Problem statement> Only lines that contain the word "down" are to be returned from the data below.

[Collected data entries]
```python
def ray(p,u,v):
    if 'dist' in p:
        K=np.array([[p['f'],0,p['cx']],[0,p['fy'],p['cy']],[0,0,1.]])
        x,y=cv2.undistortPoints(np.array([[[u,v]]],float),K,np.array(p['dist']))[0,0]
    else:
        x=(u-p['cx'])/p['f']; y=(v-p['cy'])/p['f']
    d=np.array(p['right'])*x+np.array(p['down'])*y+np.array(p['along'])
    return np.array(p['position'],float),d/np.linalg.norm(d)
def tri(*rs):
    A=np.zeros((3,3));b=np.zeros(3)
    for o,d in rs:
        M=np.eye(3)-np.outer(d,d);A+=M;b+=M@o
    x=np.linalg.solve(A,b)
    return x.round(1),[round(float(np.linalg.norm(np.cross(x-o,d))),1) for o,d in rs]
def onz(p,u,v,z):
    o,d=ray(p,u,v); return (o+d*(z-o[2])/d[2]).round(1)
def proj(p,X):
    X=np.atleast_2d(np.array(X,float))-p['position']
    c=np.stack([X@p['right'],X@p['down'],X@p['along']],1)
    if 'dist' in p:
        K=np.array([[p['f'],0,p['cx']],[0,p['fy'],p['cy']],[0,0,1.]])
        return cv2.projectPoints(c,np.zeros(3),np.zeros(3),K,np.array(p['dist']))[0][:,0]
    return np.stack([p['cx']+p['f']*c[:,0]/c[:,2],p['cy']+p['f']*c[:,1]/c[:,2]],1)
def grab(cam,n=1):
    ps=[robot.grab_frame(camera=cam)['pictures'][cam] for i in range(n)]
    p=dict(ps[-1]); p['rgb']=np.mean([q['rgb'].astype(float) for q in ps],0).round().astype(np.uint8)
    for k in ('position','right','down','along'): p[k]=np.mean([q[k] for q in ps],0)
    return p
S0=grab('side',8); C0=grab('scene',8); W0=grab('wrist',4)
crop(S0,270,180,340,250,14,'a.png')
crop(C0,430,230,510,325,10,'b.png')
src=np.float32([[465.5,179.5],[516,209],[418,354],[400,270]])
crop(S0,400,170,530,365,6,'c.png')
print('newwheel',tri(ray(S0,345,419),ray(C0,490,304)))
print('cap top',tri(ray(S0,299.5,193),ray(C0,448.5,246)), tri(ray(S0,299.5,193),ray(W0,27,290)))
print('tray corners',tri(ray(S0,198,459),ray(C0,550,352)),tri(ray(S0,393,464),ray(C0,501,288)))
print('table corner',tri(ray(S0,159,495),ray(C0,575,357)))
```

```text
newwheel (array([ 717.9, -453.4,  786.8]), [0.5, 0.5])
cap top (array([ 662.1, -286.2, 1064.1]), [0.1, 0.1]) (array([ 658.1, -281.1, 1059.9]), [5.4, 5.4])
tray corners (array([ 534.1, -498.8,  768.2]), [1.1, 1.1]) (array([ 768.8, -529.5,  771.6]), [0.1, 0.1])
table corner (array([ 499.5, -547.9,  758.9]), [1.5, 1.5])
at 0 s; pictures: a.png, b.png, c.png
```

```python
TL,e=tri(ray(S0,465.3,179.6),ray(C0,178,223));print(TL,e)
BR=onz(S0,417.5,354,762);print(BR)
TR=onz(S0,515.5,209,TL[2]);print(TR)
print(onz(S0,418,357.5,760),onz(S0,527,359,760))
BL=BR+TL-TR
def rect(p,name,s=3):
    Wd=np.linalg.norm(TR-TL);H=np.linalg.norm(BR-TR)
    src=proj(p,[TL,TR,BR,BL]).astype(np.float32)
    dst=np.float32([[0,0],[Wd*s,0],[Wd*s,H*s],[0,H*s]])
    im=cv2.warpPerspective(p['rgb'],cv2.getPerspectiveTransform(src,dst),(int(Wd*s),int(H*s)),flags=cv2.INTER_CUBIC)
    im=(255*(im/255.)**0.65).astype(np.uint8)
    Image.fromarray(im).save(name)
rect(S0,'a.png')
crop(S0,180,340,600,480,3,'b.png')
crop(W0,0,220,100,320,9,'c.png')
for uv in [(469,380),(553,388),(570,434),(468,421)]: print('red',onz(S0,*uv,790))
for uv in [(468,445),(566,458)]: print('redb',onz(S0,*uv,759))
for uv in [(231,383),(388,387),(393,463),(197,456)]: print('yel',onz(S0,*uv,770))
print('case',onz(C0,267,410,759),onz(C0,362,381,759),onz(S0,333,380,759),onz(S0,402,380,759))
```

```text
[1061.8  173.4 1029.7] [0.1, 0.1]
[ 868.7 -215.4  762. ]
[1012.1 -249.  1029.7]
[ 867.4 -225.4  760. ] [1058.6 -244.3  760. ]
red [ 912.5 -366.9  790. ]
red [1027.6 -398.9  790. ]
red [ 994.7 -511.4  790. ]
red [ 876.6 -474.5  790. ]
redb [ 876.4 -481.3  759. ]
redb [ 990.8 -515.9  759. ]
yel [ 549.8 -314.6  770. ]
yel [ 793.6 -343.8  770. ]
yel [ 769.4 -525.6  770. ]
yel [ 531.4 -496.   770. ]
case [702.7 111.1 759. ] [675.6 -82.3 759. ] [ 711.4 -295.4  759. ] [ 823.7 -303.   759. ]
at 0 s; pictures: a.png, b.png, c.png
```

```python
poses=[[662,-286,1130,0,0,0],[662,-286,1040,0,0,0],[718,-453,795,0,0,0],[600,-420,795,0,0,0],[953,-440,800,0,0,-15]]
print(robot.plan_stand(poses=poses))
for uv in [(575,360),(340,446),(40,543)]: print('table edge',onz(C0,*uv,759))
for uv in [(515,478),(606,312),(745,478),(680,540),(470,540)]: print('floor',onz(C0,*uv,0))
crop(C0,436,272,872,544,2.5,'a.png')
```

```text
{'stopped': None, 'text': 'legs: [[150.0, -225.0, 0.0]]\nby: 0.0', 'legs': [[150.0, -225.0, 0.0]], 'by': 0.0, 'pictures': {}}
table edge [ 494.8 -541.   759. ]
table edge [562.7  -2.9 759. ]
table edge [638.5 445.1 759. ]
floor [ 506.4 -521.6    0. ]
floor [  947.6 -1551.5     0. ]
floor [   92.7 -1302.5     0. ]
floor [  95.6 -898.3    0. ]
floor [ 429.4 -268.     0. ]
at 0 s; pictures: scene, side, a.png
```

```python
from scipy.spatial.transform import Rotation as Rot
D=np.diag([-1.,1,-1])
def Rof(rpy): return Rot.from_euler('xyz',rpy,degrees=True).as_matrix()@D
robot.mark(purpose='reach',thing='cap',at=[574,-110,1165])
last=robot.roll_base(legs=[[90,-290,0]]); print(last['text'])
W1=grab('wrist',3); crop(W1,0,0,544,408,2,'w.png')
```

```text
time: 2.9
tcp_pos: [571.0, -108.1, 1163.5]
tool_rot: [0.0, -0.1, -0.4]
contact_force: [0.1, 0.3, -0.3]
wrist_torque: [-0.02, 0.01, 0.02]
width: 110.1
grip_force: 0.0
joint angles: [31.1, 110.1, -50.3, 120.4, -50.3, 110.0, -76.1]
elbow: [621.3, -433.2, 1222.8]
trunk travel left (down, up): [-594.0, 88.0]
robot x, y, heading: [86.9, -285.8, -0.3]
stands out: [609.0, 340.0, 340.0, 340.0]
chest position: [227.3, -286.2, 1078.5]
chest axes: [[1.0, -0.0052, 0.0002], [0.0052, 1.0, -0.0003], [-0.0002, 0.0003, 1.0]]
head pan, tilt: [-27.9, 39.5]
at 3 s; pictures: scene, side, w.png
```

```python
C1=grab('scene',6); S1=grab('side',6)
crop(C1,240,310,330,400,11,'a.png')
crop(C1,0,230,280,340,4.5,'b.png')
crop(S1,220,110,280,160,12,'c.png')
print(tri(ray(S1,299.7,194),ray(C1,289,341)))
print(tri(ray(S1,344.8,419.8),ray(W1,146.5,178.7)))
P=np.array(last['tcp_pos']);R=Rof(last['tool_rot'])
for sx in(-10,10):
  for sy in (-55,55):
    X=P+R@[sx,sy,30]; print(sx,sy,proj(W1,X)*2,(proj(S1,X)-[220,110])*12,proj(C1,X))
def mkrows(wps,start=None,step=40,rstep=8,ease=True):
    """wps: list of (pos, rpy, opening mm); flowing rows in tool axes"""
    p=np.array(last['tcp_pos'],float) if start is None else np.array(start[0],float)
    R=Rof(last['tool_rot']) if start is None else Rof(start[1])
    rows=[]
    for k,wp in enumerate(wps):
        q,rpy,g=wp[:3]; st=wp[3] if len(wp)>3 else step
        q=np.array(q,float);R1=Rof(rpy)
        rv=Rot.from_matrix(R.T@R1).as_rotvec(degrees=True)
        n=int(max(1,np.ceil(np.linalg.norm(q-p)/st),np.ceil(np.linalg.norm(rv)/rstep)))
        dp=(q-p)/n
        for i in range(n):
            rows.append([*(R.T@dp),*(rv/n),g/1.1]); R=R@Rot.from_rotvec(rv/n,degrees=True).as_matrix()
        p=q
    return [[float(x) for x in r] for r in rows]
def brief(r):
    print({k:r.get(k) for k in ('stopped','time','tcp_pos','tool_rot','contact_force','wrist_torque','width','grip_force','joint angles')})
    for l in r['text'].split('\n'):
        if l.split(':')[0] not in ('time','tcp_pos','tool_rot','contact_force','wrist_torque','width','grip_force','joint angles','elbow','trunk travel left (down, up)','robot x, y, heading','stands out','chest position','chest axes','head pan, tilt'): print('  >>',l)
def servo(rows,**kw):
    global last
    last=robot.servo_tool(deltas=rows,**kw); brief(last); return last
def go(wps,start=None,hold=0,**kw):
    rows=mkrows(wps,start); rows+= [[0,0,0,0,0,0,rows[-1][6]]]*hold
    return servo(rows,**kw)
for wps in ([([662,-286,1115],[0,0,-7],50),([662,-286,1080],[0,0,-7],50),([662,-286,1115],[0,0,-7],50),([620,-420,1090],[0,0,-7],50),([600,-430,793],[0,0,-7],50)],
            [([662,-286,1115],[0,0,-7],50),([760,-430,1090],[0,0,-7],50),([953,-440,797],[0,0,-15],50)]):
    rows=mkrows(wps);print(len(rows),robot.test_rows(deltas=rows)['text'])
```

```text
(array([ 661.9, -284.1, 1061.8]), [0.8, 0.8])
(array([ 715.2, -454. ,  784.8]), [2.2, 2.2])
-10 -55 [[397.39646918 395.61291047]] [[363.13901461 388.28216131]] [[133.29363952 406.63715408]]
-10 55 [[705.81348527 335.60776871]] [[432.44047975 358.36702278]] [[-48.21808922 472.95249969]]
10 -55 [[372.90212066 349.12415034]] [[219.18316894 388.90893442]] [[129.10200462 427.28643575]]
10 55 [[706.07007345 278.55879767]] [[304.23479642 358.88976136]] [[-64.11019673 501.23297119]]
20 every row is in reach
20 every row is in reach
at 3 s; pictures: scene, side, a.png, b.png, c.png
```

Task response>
    d=np.array(p['right'])*x+np.array(p['down'])*y+np.array(p['along'])
    c=np.stack([X@p['right'],X@p['down'],X@p['along']],1)
    for k in ('position','right','down','along'): p[k]=np.mean([q[k] for q in ps],0)
trunk travel left (down, up): [-594.0, 88.0]
        if l.split(':')[0] not in ('time','tcp_pos','tool_rot','contact_force','wrist_torque','width','grip_force','joint angles','elbow','trunk travel left (down, up)','robot x, y, heading','stands out','chest position','chest axes','head pan, tilt'): print('  >>',l)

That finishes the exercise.